By genomewide scanning of a patient with early infantile epileptic encephalopathy, Kurian et al. (2010) identified a homozygous 0.5-Mb deletion on chromosome 20p12 encompassing the promoter element and exons 1, 2, and 3 of the PLCB1 gene (607120.0001), resulting in loss of PLCB1 expression. No other coding genes were involved in the deletion, which was not found in 660 control chromosomes. The telomeric and centromeric genomic breakpoints were mapped to 8,034,442-8,034,510 bp and 8,520,654-8,520,722 bp, respectively. Each unaffected parent was heterozygous for the deletion.

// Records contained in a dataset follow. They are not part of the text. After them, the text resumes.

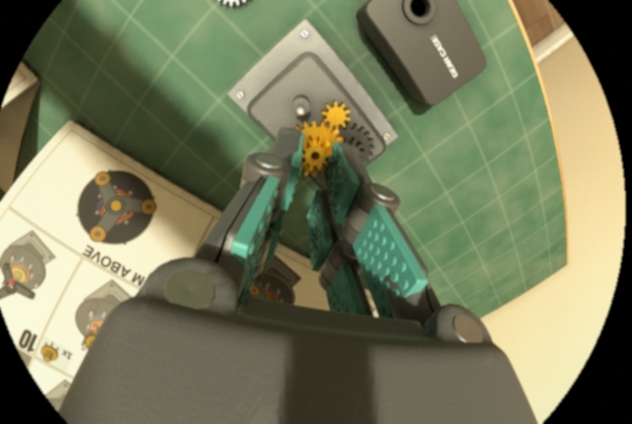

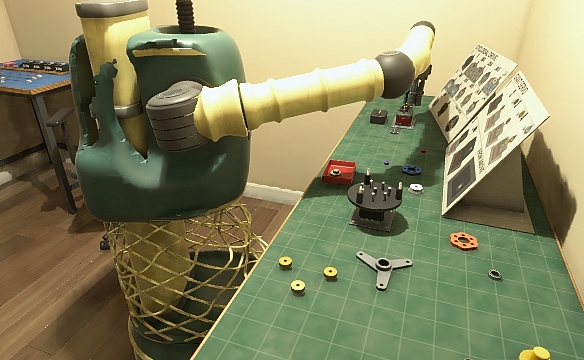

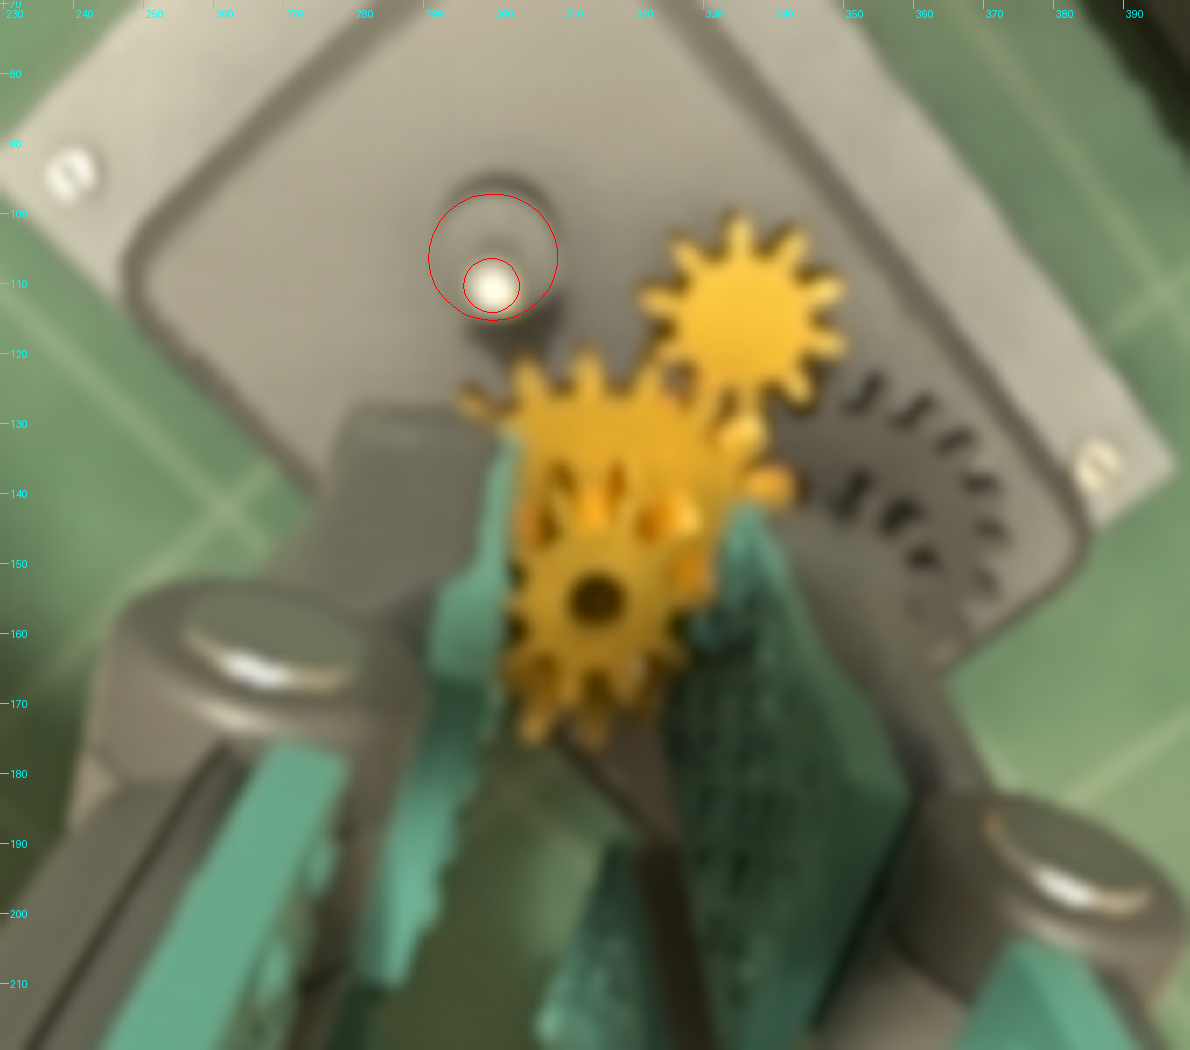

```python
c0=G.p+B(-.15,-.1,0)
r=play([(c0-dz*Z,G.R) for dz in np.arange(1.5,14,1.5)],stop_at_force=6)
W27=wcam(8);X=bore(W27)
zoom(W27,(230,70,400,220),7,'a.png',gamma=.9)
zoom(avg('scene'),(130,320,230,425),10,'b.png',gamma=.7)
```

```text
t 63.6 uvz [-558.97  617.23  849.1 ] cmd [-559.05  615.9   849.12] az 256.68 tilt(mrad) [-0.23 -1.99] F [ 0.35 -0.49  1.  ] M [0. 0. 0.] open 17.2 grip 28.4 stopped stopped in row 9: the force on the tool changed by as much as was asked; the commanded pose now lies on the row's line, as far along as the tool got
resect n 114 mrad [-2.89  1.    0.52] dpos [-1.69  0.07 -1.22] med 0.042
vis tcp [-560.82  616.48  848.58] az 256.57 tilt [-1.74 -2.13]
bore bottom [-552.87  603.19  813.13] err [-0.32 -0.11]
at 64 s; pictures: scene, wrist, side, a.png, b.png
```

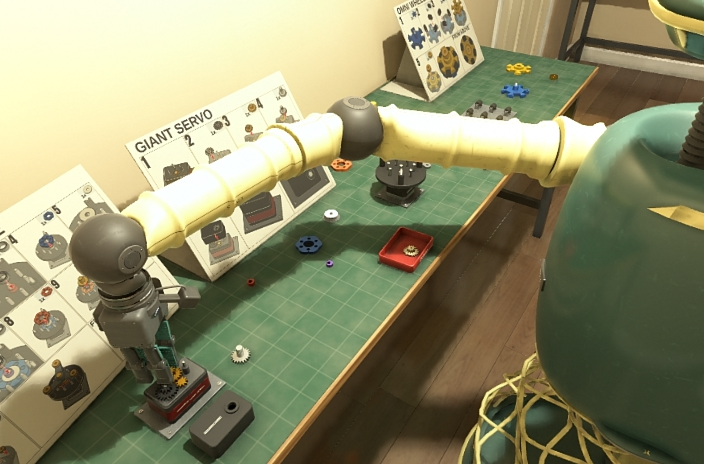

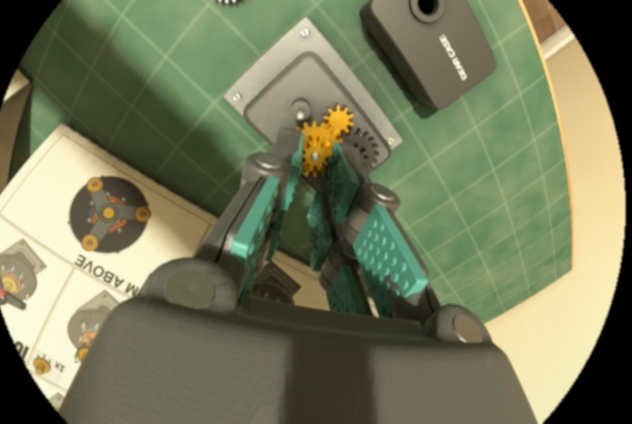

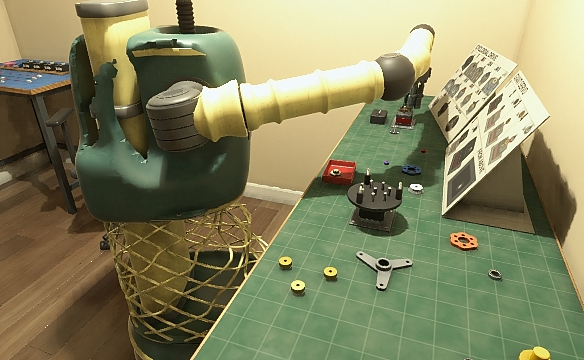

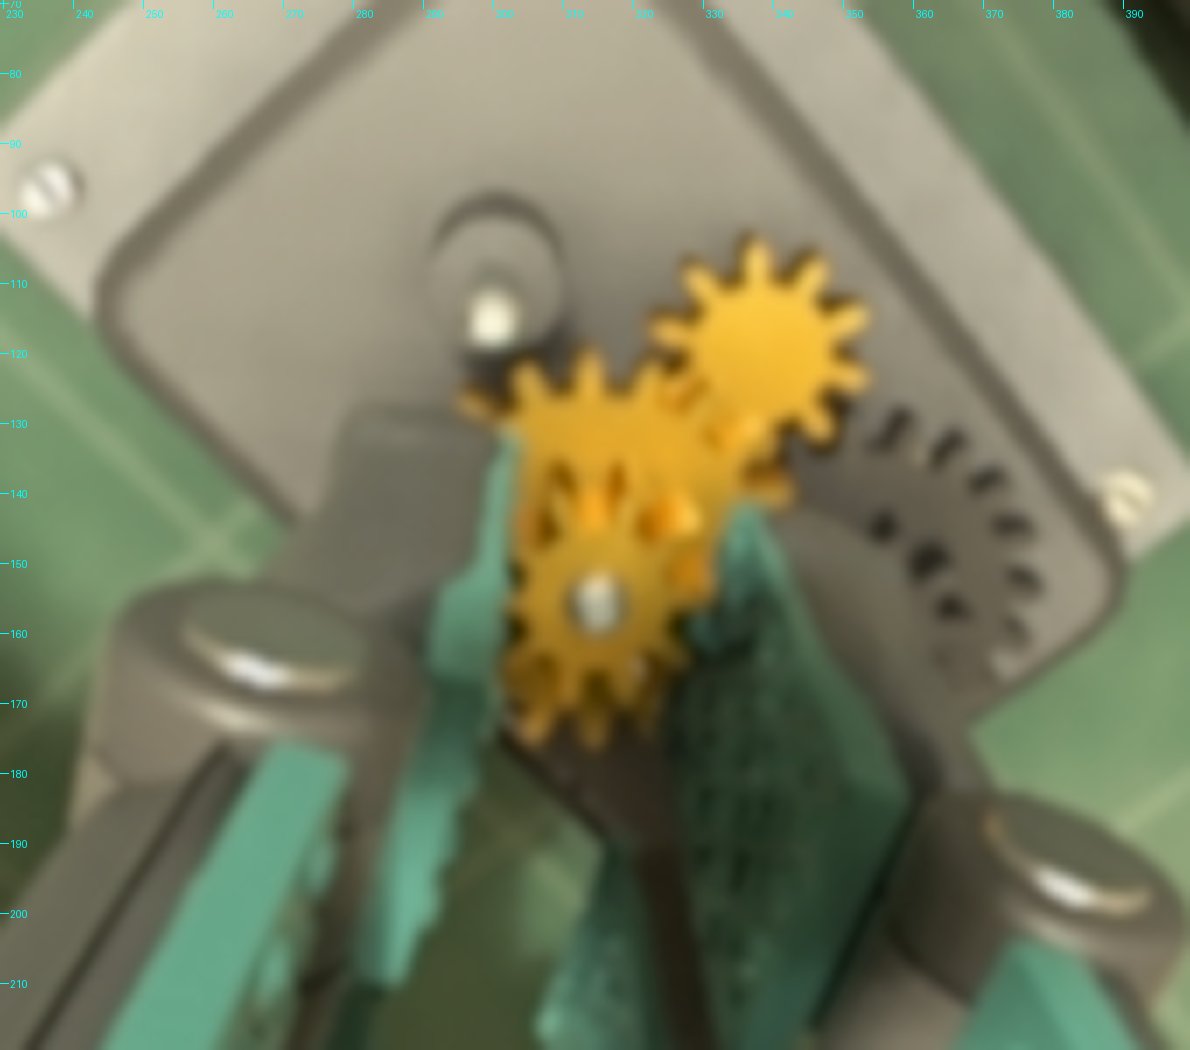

In a patient, born of consanguineous Palestinian parents, with EIEE12 manifest clinically as malignant migrating partial seizures in infancy (MMPSI), Poduri et al. (2012) identified a homozygous 486-kb deletion on chromosome 20p12.3 encompassing the promoter region and exons 1, 2, and 3 of the PLCB1 gene. The deletion breakpoints were mapped to 8,094,049-8,094,072 to 8,580,261-8,580,284 (GRCh37). The breakpoints lie within 2 LINE nuclear elements and likely arose from nonallelic homologous recombination.